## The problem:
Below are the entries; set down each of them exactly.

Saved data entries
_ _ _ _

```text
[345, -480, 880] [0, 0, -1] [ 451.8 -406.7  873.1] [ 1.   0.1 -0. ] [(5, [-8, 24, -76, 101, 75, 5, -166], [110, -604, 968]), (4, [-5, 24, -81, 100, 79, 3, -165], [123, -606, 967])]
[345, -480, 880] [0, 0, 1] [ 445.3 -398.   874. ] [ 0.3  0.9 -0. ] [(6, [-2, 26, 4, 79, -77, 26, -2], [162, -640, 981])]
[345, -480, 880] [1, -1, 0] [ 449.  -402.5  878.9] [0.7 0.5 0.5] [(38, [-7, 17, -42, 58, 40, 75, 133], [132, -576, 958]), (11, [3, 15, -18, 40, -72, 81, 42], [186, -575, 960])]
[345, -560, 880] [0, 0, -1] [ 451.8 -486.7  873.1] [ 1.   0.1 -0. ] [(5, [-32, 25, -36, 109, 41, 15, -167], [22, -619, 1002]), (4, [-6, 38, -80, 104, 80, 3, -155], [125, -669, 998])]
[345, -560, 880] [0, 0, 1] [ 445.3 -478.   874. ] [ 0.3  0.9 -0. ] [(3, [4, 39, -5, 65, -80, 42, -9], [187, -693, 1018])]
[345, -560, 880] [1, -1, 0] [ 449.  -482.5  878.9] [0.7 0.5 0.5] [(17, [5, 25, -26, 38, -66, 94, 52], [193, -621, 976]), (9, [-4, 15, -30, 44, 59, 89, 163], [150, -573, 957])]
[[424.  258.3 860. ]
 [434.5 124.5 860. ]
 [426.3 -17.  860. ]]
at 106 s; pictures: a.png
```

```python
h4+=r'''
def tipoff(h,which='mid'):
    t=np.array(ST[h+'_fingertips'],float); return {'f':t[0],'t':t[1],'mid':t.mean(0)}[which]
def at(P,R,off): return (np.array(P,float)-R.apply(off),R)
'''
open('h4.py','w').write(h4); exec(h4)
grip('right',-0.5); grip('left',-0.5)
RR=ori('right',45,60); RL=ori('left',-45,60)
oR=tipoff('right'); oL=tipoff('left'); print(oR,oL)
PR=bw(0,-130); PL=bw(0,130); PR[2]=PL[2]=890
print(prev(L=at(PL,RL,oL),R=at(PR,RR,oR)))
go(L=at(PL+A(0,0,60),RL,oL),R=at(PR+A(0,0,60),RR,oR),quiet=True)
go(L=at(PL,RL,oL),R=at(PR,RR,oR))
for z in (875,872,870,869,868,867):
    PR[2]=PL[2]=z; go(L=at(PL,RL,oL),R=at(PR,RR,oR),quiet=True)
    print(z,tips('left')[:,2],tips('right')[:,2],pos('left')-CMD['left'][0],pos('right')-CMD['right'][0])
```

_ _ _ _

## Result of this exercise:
```text
[345, -480, 880] [0, 0, -1] [ 451.8 -406.7  873.1] [ 1.   0.1 -0. ] [(5, [-8, 24, -76, 101, 75, 5, -166], [110, -604, 968]), (4, [-5, 24, -81, 100, 79, 3, -165], [123, -606, 967])]
[345, -480, 880] [0, 0, 1] [ 445.3 -398.   874. ] [ 0.3  0.9 -0. ] [(6, [-2, 26, 4, 79, -77, 26, -2], [162, -640, 981])]
[345, -480, 880] [1, -1, 0] [ 449.  -402.5  878.9] [0.7 0.5 0.5] [(38, [-7, 17, -42, 58, 40, 75, 133], [132, -576, 958]), (11, [3, 15, -18, 40, -72, 81, 42], [186, -575, 960])]
[345, -560, 880] [0, 0, -1] [ 451.8 -486.7  873.1] [ 1.   0.1 -0. ] [(5, [-32, 25, -36, 109, 41, 15, -167], [22, -619, 1002]), (4, [-6, 38, -80, 104, 80, 3, -155], [125, -669, 998])]
[345, -560, 880] [0, 0, 1] [ 445.3 -478.   874. ] [ 0.3  0.9 -0. ] [(3, [4, 39, -5, 65, -80, 42, -9], [187, -693, 1018])]
[345, -560, 880] [1, -1, 0] [ 449.  -482.5  878.9] [0.7 0.5 0.5] [(17, [5, 25, -26, 38, -66, 94, 52], [193, -621, 976]), (9, [-4, 15, -30, 44, 59, 89, 163], [150, -573, 957])]
[[424.  258.3 860. ]
 [434.5 124.5 860. ]
 [426.3 -17.  860. ]]
at 106 s; pictures: a.png
```

```python
h4+=r'''
def tipoff(h,which='mid'):
    t=np.array(ST[h+'_fingertips'],float); return {'f':t[0],'t':t[1],'mid':t.mean(0)}[which]
def at(P,R,off): return (np.array(P,float)-R.apply(off),R)
'''
open('h4.py','w').write(h4); exec(h4)
grip('right',-0.5); grip('left',-0.5)
RR=ori('right',45,60); RL=ori('left',-45,60)
oR=tipoff('right'); oL=tipoff('left'); print(oR,oL)
PR=bw(0,-130); PL=bw(0,130); PR[2]=PL[2]=890
print(prev(L=at(PL,RL,oL),R=at(PR,RR,oR)))
go(L=at(PL+A(0,0,60),RL,oL),R=at(PR+A(0,0,60),RR,oR),quiet=True)
go(L=at(PL,RL,oL),R=at(PR,RR,oR))
for z in (875,872,870,869,868,867):
    PR[2]=PL[2]=z; go(L=at(PL,RL,oL),R=at(PR,RR,oR),quiet=True)
    print(z,tips('left')[:,2],tips('right')[:,2],pos('left')-CMD['left'][0],pos('right')-CMD['right'][0])
```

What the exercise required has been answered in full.